From Petersburg-Casualties in the 110th Regt. Penna. Vols.

July 31st, 1864.

Mr. Editor:Having a few leisure moments I shall employ them in giving you a short account of our few last days proceedings.

On the 26th [of July 1864] we received orders to move, and by five P.M., our corps (2nd) [II/AotP] was in motion, moving rapidly in the direction of Point of Rocks, on the James River. We arrived there by daylight in the morning [of July 27, 1864], crossed to the north side and halted for a short time. Soon the 99th Regt. P[ennsylvania]. V[olunteers]., and ours [110th Pennsylvania] were sent forward and deployed as skirmishers. Shots were exchanged on our extreme right and in a few minutes the firing became general along the entire line.

The enemy were strongly posted in the edge of large woods, with their line running parallel with a road where they had a battery of four 20 pound Parrott guns [1st Rockbridge VA Artillery] posted. On our left they had works thrown up, and just in our front the road was just sunken enough to afford them ample protection from our musketry.

Companies A, B, C, and D, were deployed to the right of the 99th, and there it was that the loss was the heaviest.

I will furnish you a list of the casualties in Company C. Sergt. Ambrose K. Taylor, and George W. Maxwell, killed. Lieut. Chas. Copelin, Sergt. James C. Bell, John N. Davis, Daniel H. Bowman, John Lockman, Jacob Meminger, John Atwell, Geo. Bard, Jonathan Sutton, Samuel H. Smith, and Jos. Irwin, wounded. Companies A and B lost heavily. Company B lost three Sergeants killed. I am unable to furnish a list of all the casualties of this regiment.

On the night of the 28th [of July 1864] we re-crossed the James, and marched back to the front of Petersburg, where we arrived by daylight and lay in the hot sun until evening, when the Third Division (ours) relieved a division in front. Our regiment was posted on Colonel Ohave’s plantation. The rebels shelled us almost all the time during our stay, but luckily no one was hurt belonging to the regiment.

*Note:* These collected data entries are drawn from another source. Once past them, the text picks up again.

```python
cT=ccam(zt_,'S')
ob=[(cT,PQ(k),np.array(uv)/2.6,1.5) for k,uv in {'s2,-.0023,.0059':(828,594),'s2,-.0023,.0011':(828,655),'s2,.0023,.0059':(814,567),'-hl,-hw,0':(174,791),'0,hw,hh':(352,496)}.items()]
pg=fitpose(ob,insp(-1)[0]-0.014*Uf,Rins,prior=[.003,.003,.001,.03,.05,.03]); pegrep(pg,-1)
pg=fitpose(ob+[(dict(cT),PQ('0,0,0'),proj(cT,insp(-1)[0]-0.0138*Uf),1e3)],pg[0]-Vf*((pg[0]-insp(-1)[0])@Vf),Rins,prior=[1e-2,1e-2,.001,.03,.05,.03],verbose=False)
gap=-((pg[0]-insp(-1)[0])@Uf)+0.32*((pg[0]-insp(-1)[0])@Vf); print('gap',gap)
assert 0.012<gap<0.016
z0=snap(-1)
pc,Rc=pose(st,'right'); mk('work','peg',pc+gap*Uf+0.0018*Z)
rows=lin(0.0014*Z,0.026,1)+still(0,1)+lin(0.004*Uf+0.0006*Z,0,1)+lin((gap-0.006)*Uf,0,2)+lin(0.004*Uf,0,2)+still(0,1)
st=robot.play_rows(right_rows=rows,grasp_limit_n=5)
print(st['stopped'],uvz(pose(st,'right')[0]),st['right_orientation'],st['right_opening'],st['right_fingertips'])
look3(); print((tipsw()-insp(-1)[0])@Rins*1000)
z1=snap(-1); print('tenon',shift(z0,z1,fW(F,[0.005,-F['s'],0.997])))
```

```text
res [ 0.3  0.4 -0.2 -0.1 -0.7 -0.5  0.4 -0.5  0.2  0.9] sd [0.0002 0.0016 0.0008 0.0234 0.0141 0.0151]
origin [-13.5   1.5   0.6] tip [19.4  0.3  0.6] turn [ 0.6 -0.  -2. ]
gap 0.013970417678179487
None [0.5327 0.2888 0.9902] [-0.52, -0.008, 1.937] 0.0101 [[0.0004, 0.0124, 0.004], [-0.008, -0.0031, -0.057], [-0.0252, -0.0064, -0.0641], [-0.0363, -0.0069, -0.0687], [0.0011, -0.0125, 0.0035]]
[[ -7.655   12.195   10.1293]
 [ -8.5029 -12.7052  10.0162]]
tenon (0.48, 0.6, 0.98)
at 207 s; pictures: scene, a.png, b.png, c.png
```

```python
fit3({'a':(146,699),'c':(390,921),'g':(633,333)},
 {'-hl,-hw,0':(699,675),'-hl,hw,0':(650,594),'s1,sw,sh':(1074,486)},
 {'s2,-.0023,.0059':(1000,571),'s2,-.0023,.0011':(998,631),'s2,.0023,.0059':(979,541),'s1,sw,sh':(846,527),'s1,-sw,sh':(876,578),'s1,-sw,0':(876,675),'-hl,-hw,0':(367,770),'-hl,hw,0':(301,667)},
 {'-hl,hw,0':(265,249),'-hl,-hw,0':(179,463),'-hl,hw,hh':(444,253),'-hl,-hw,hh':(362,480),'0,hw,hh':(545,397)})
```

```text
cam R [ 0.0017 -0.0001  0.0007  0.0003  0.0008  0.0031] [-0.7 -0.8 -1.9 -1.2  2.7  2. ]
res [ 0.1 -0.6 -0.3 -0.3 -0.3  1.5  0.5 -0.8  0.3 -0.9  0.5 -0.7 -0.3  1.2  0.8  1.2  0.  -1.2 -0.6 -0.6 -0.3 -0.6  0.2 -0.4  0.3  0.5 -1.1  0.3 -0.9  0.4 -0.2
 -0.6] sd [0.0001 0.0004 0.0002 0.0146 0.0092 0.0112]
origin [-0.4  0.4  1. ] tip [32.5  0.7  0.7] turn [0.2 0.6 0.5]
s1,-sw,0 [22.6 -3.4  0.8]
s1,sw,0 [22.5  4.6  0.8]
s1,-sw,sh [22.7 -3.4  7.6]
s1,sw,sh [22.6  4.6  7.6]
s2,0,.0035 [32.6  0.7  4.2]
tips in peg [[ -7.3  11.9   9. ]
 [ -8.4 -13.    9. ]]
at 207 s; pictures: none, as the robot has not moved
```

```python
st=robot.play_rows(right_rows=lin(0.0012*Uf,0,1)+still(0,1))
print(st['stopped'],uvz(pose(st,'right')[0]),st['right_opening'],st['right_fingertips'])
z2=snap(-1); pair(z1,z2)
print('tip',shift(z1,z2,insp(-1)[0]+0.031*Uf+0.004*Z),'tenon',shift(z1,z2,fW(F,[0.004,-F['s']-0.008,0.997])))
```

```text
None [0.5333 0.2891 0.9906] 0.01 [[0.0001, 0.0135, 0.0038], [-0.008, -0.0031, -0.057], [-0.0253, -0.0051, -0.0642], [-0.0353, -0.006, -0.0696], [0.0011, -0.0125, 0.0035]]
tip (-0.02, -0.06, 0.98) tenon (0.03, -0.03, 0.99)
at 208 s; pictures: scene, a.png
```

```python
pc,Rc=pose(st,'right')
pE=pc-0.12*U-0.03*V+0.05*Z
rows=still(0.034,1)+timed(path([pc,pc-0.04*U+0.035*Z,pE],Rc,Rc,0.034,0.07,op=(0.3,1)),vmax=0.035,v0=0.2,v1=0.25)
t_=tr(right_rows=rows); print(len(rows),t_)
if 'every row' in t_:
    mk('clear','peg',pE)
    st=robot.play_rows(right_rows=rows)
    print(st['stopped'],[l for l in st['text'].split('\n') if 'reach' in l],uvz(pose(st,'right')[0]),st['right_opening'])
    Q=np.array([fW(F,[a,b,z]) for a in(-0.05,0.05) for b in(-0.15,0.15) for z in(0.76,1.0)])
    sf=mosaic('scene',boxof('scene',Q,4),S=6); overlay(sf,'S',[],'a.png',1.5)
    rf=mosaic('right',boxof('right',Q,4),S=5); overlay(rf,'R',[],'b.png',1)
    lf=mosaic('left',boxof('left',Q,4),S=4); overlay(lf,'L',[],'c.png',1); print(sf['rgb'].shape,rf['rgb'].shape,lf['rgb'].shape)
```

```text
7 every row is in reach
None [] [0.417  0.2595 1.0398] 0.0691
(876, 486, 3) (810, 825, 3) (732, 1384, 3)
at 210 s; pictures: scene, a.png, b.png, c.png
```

On the morning of  the 29th [sic, 30th of July 1864], General Burnside’s Corps made a charge to our left. Some of the Fifth Corps (inc.-9th Corps) had undermined one of the rebel forts and it was blown up as a signal for opening the ball. In a few minutes the artillery and mortars were engaged along our entire line.

Toward noon the firing somewhat ceased and by evening everything was as quiet as usual. After dark we were relieved from the front and moved to the rear into our former camp. We expect to be paid in a few days if nothing unforeseen should intervene. We have not had any rain for some time, and the weather is very warm.

SAMUEL B. SCHWARTZ, Co. C, 110th Regt. P[ennsylvania]. V[olunteers].1

SOPO Editor’s Note: This article was transcribed by Roy Gustrowsky.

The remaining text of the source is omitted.